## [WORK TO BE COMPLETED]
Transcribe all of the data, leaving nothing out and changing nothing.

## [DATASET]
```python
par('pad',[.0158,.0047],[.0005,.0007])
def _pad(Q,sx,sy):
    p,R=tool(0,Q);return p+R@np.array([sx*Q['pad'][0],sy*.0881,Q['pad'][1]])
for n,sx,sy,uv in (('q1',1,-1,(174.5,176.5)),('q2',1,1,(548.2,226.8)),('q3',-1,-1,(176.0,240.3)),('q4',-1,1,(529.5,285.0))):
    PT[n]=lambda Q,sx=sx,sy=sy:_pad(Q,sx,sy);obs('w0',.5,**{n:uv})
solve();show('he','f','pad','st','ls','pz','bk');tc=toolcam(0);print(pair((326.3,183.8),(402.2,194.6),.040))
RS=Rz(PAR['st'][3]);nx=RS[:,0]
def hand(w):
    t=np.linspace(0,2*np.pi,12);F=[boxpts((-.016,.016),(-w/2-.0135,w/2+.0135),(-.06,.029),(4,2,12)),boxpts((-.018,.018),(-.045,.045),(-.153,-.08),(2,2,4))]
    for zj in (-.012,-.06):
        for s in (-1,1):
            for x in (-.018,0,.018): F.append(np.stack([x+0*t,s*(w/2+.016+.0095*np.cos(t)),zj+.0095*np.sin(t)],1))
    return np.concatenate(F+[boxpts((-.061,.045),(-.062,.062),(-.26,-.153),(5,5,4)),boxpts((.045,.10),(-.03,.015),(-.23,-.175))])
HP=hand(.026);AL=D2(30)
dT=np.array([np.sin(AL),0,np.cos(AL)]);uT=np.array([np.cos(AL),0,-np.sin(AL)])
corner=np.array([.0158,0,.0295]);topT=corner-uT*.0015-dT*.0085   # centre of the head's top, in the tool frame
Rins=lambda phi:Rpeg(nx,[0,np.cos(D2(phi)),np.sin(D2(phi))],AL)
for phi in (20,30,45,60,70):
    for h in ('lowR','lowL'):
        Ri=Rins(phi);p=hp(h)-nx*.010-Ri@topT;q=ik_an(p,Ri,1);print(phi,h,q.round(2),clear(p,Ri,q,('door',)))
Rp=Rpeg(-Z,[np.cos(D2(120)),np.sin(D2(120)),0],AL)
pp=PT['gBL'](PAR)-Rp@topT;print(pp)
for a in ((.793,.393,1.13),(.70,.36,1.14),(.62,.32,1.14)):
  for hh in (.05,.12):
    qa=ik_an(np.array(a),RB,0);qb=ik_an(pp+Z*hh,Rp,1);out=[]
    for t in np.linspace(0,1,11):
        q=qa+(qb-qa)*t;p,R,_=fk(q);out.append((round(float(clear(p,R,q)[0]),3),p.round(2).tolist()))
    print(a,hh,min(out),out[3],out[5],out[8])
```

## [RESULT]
```python
par('pad',[.0158,.0047],[.0005,.0007])
def _pad(Q,sx,sy):
    p,R=tool(0,Q);return p+R@np.array([sx*Q['pad'][0],sy*.0881,Q['pad'][1]])
for n,sx,sy,uv in (('q1',1,-1,(174.5,176.5)),('q2',1,1,(548.2,226.8)),('q3',-1,-1,(176.0,240.3)),('q4',-1,1,(529.5,285.0))):
    PT[n]=lambda Q,sx=sx,sy=sy:_pad(Q,sx,sy);obs('w0',.5,**{n:uv})
solve();show('he','f','pad','st','ls','pz','bk');tc=toolcam(0);print(pair((326.3,183.8),(402.2,194.6),.040))
RS=Rz(PAR['st'][3]);nx=RS[:,0]
def hand(w):
    t=np.linspace(0,2*np.pi,12);F=[boxpts((-.016,.016),(-w/2-.0135,w/2+.0135),(-.06,.029),(4,2,12)),boxpts((-.018,.018),(-.045,.045),(-.153,-.08),(2,2,4))]
    for zj in (-.012,-.06):
        for s in (-1,1):
            for x in (-.018,0,.018): F.append(np.stack([x+0*t,s*(w/2+.016+.0095*np.cos(t)),zj+.0095*np.sin(t)],1))
    return np.concatenate(F+[boxpts((-.061,.045),(-.062,.062),(-.26,-.153),(5,5,4)),boxpts((.045,.10),(-.03,.015),(-.23,-.175))])
HP=hand(.026);AL=D2(30)
dT=np.array([np.sin(AL),0,np.cos(AL)]);uT=np.array([np.cos(AL),0,-np.sin(AL)])
corner=np.array([.0158,0,.0295]);topT=corner-uT*.0015-dT*.0085   # centre of the head's top, in the tool frame
Rins=lambda phi:Rpeg(nx,[0,np.cos(D2(phi)),np.sin(D2(phi))],AL)
for phi in (20,30,45,60,70):
    for h in ('lowR','lowL'):
        Ri=Rins(phi);p=hp(h)-nx*.010-Ri@topT;q=ik_an(p,Ri,1);print(phi,h,q.round(2),clear(p,Ri,q,('door',)))
Rp=Rpeg(-Z,[np.cos(D2(120)),np.sin(D2(120)),0],AL)
pp=PT['gBL'](PAR)-Rp@topT;print(pp)
for a in ((.793,.393,1.13),(.70,.36,1.14),(.62,.32,1.14)):
  for hh in (.05,.12):
    qa=ik_an(np.array(a),RB,0);qb=ik_an(pp+Z*hh,Rp,1);out=[]
    for t in np.linspace(0,1,11):
        q=qa+(qb-qa)*t;p,R,_=fk(q);out.append((round(float(clear(p,R,q)[0]),3),p.round(2).tolist()))
    print(a,hh,min(out),out[3],out[5],out[8])
```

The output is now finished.